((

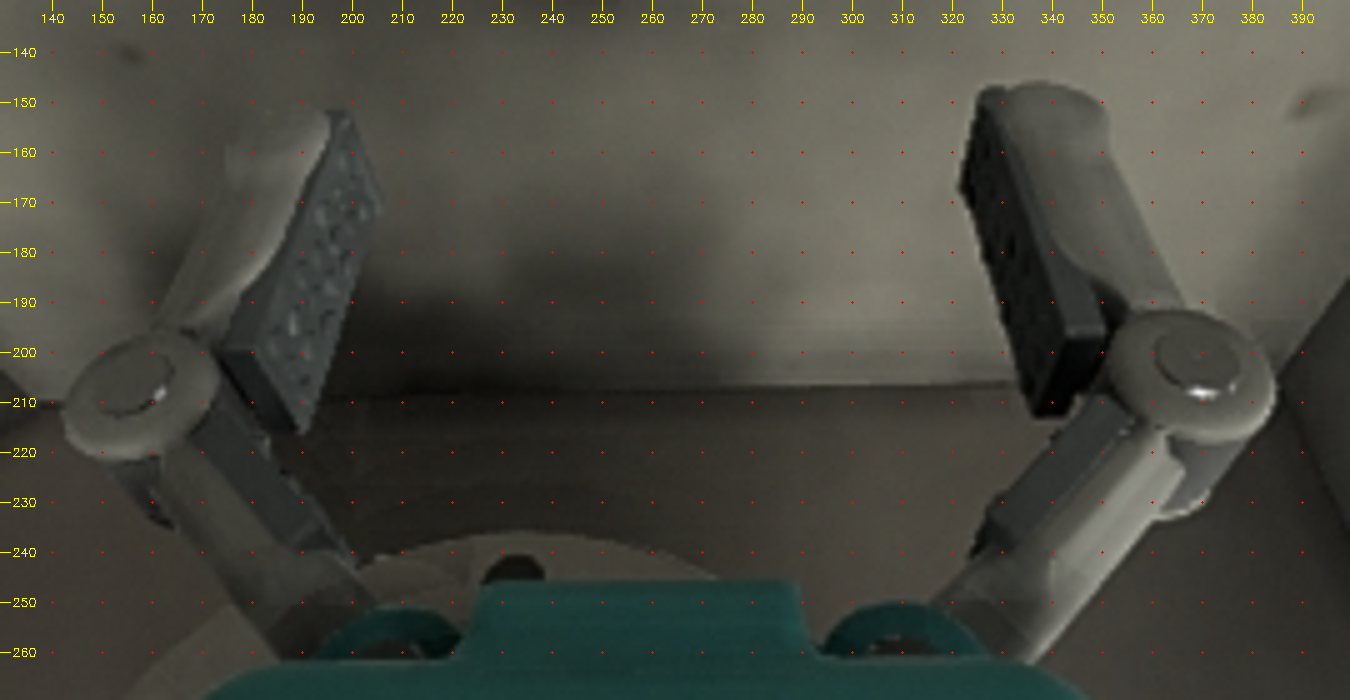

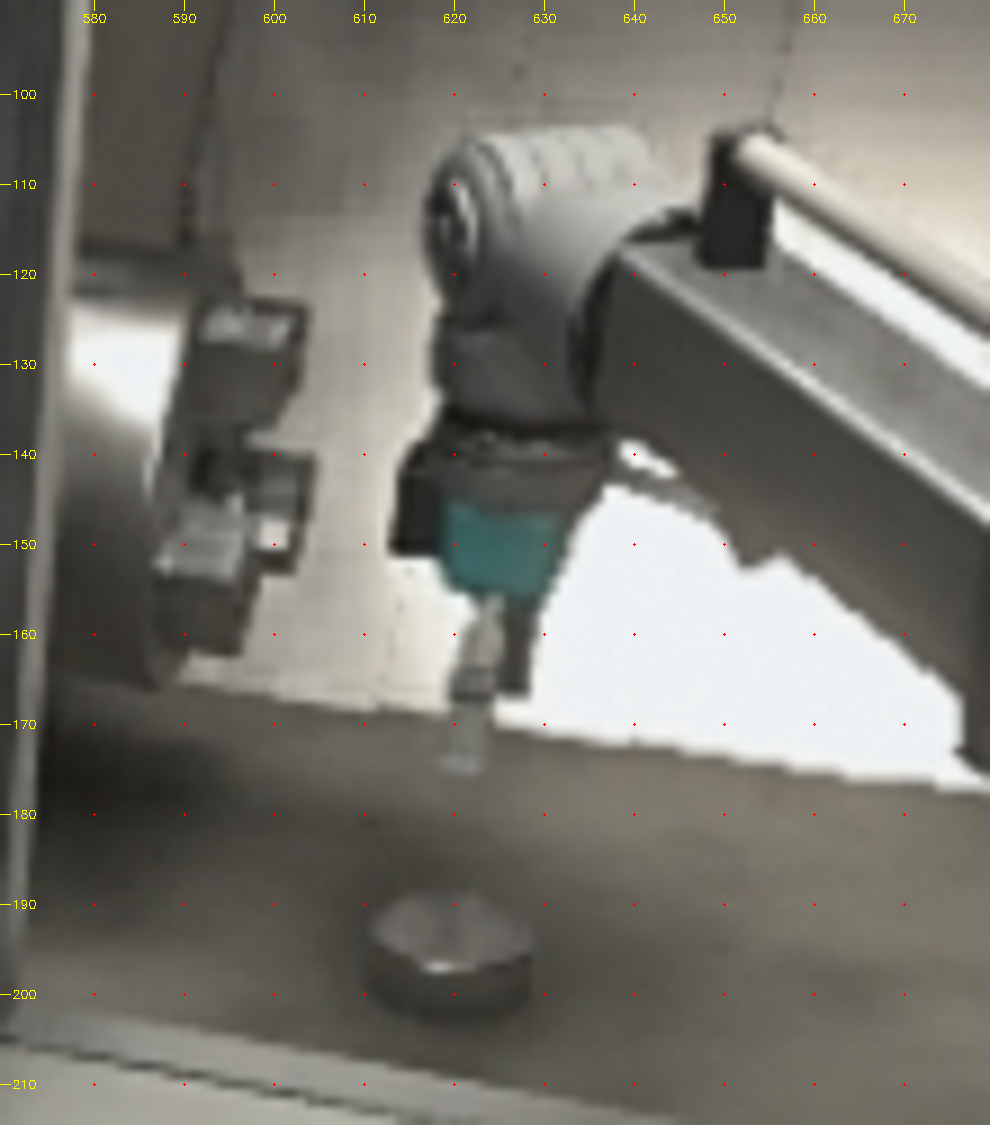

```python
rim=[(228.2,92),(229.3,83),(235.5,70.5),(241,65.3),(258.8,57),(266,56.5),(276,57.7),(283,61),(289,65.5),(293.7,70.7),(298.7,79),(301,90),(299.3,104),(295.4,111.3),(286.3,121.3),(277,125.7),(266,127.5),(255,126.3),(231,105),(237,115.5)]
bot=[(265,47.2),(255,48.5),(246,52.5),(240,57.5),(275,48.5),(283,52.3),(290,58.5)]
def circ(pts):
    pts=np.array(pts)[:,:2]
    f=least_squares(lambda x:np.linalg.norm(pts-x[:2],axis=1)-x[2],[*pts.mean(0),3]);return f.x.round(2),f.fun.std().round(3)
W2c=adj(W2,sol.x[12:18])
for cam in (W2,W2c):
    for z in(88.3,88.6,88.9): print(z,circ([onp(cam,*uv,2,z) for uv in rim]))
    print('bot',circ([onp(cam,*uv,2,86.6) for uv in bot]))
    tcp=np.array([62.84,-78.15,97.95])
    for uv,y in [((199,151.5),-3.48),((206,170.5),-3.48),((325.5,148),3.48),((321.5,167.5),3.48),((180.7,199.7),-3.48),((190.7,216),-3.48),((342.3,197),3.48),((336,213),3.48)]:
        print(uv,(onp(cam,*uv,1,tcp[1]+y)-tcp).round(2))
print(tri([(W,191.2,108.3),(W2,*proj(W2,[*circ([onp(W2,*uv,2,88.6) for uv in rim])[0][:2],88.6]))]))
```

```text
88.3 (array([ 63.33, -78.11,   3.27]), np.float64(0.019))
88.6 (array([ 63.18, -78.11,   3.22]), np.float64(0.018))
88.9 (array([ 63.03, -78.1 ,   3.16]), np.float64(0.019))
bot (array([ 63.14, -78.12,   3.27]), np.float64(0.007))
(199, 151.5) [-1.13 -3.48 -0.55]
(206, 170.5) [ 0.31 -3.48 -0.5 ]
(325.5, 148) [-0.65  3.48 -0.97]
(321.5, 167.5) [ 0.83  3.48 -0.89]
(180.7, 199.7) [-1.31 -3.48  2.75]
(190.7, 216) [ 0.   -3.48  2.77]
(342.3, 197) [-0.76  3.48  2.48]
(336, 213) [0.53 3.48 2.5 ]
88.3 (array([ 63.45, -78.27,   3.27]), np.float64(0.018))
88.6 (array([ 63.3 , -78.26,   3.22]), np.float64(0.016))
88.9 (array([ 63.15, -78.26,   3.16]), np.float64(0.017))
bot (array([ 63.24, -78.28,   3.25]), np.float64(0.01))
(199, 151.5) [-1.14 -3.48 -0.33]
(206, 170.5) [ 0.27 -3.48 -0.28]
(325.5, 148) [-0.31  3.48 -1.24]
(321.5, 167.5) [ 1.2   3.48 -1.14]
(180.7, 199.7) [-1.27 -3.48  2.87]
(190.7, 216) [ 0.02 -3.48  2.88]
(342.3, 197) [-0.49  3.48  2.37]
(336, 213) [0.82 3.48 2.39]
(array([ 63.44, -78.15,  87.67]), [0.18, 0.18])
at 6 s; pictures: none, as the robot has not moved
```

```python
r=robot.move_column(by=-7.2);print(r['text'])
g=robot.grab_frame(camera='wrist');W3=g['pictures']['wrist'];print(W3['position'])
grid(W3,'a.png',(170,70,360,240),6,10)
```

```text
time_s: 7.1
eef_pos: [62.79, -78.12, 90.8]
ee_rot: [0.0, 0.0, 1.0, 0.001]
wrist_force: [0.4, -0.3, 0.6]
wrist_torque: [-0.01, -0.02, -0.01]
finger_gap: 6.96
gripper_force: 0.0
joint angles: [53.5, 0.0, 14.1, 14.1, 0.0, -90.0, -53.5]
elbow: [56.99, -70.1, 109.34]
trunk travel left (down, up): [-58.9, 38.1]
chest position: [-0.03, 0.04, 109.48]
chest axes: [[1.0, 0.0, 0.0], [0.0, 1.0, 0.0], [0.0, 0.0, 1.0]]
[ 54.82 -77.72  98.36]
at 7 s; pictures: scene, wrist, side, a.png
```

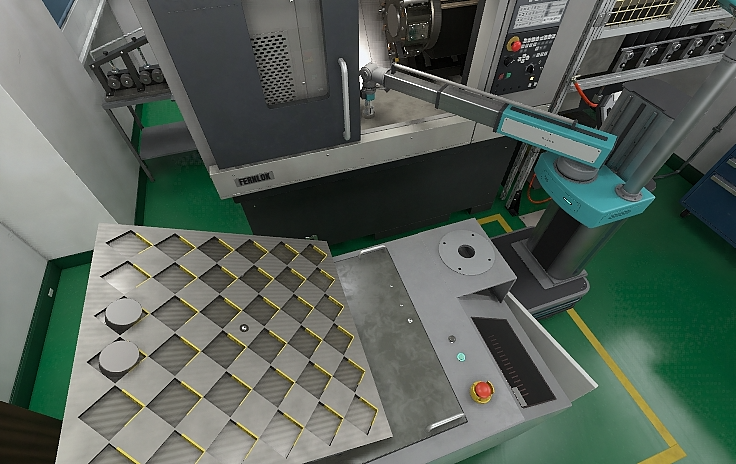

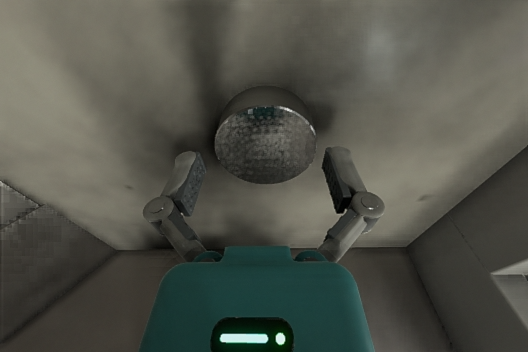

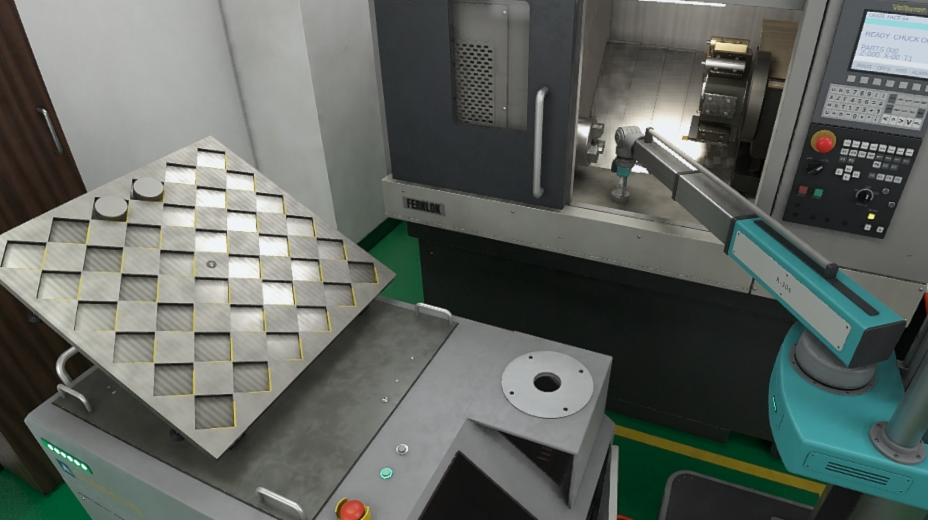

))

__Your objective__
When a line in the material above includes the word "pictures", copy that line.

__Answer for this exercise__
at 6 s; pictures: none, as the robot has not moved
g=robot.grab_frame(camera='wrist');W3=g['pictures']['wrist'];print(W3['position'])
at 7 s; pictures: scene, wrist, side, a.png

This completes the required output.